Posted 8/23/2021 1:05 PM (GMT -7)
Hi Debralyn and welcome! The major dverse features as I understand them are the following, which indicate in all but one case that the prostate cancer (PCa) is no longer confined to the prostate:
Extraprostatic (or extracapular) extension (EPE): the cancer has grown into or through the prostate's thin capsule--for example into the fat just outside the prostate. This can be microscopic growth or growth that can be plainly seen,
Positive Surgical Margin(s) (SM or PSM): The surgeon has to make several cuts to free the prostate. If the tumor extends into a structure that can't be (or isn't) cut out with the prostate, there will be cancer cells at that margin(s). The pathologist can identify these margins because the surgeon inks the surfaces of the prostate, usually in different colors. (A small percentage of positive margins are caused by errors by the surgeon. That's why you want a very experienced surgeon if RP is the treatment choice.) Bladder Neck Invasion is a related adverse finding: the cancer extends into the neck of the bladder, where the urethra connects.

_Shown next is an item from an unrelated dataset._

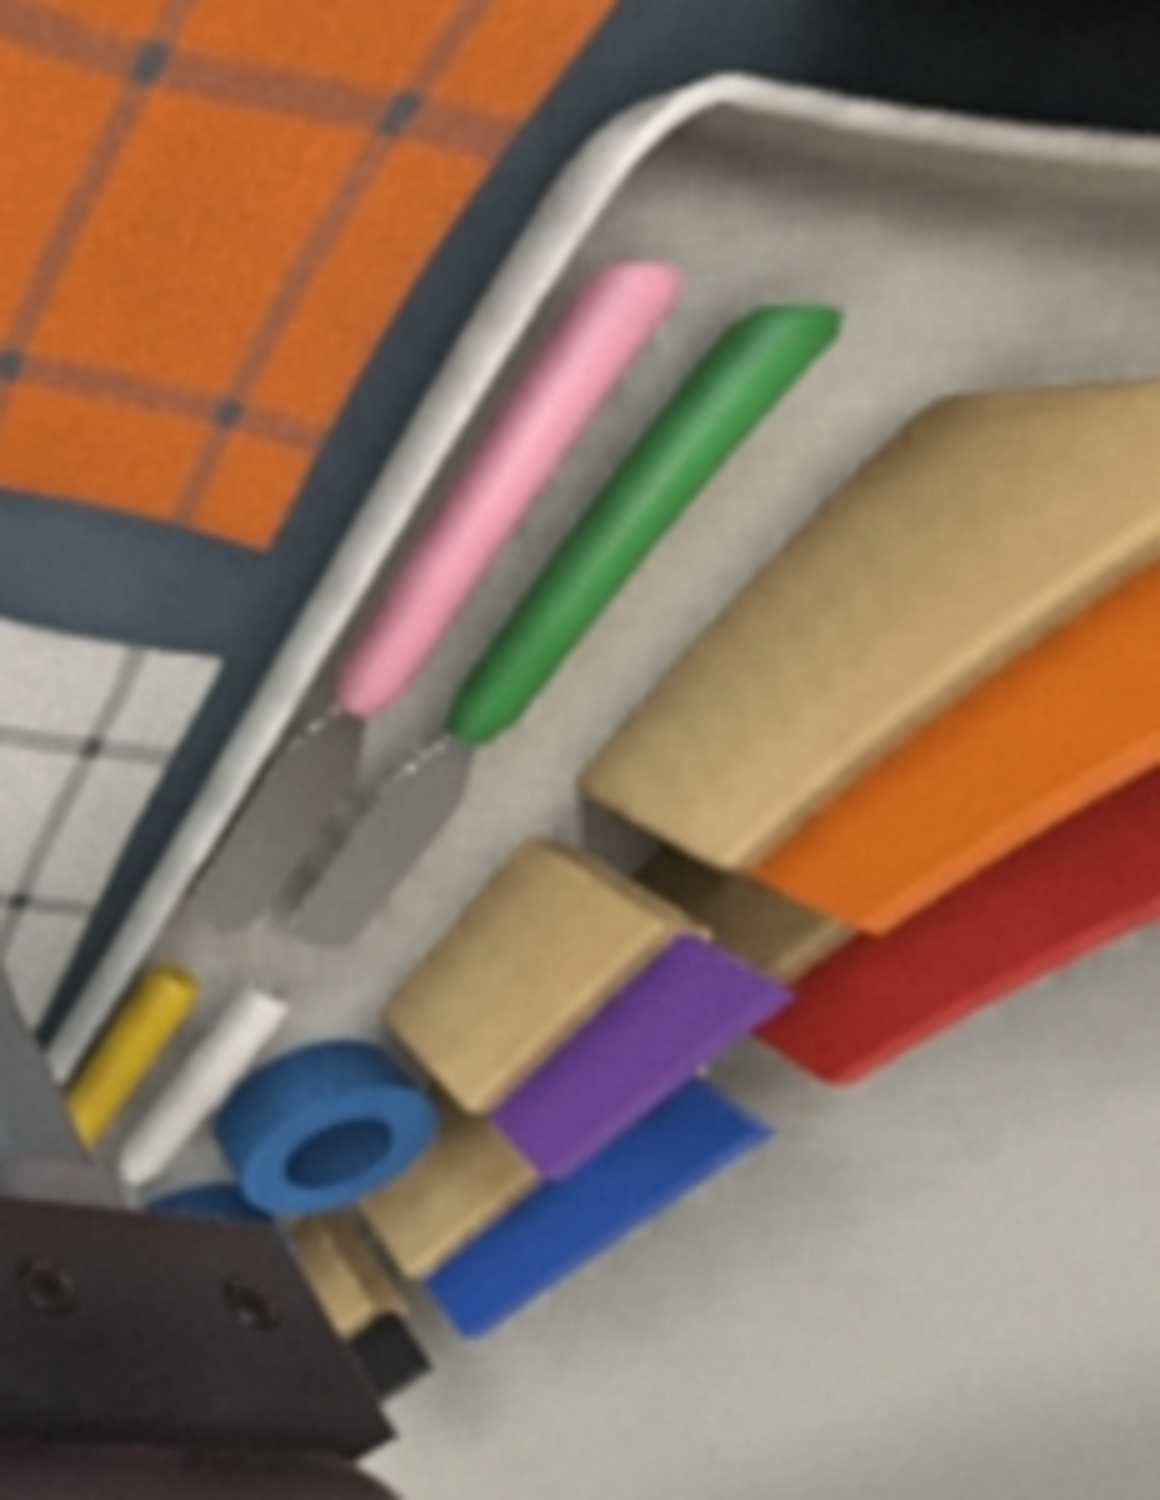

Seminal Vesicle Invasion (SVI): The cancer extends into one or both seminal vesicles. It can range anywhere from a tiny amount of partial invasion to complete invasion. It's usually contiguous -- it rarely "skips" along the way. The seminal vesicles are removed along with the prostate, but this is still an adverse finding.
Lymphovascular Invasion (LVI): This the one finding that is observed entirely within the prostate itself. The pathologist has verified that cancer has grown into the fine blood or lymph vessels as seen microscopically. It's believed that one way PCa cells leave the prostate, possibly leading to metastatic PCa, is via the lymphatic/circulatory system.
Positive Lymph Nodes: The pathologist identifies malignant tissue in one or more of the sampled (removed) lymph nodes. This is the one adverse finding that is metastatic in nature, although the spread could be a small as one node that happed to be sampled.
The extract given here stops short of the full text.